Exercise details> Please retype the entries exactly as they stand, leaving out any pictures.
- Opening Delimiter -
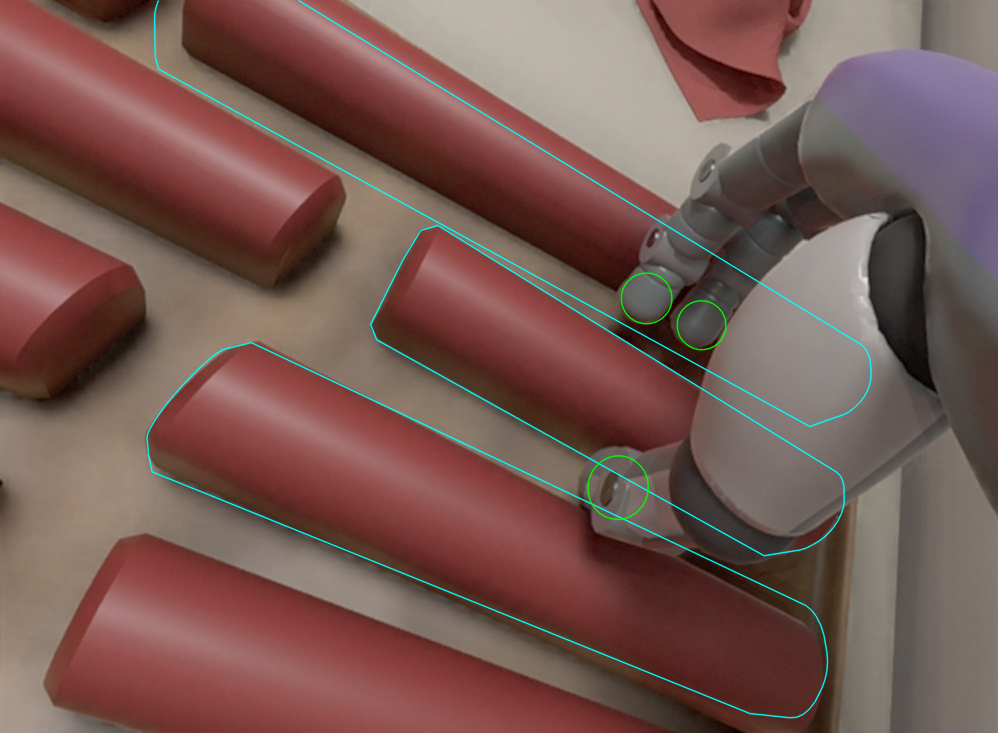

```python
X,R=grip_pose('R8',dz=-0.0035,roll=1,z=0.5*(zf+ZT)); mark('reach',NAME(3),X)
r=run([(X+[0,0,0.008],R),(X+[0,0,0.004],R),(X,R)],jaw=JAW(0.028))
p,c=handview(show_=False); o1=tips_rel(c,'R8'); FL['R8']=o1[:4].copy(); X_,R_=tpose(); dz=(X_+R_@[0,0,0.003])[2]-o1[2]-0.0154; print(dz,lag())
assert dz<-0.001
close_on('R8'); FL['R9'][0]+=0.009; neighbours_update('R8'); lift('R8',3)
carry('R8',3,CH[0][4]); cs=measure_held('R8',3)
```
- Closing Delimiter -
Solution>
```python
X,R=grip_pose('R8',dz=-0.0035,roll=1,z=0.5*(zf+ZT)); mark('reach',NAME(3),X)
r=run([(X+[0,0,0.008],R),(X+[0,0,0.004],R),(X,R)],jaw=JAW(0.028))
p,c=handview(show_=False); o1=tips_rel(c,'R8'); FL['R8']=o1[:4].copy(); X_,R_=tpose(); dz=(X_+R_@[0,0,0.003])[2]-o1[2]-0.0154; print(dz,lag())
assert dz<-0.001
close_on('R8'); FL['R9'][0]+=0.009; neighbours_update('R8'); lift('R8',3)
carry('R8',3,CH[0][4]); cs=measure_held('R8',3)
```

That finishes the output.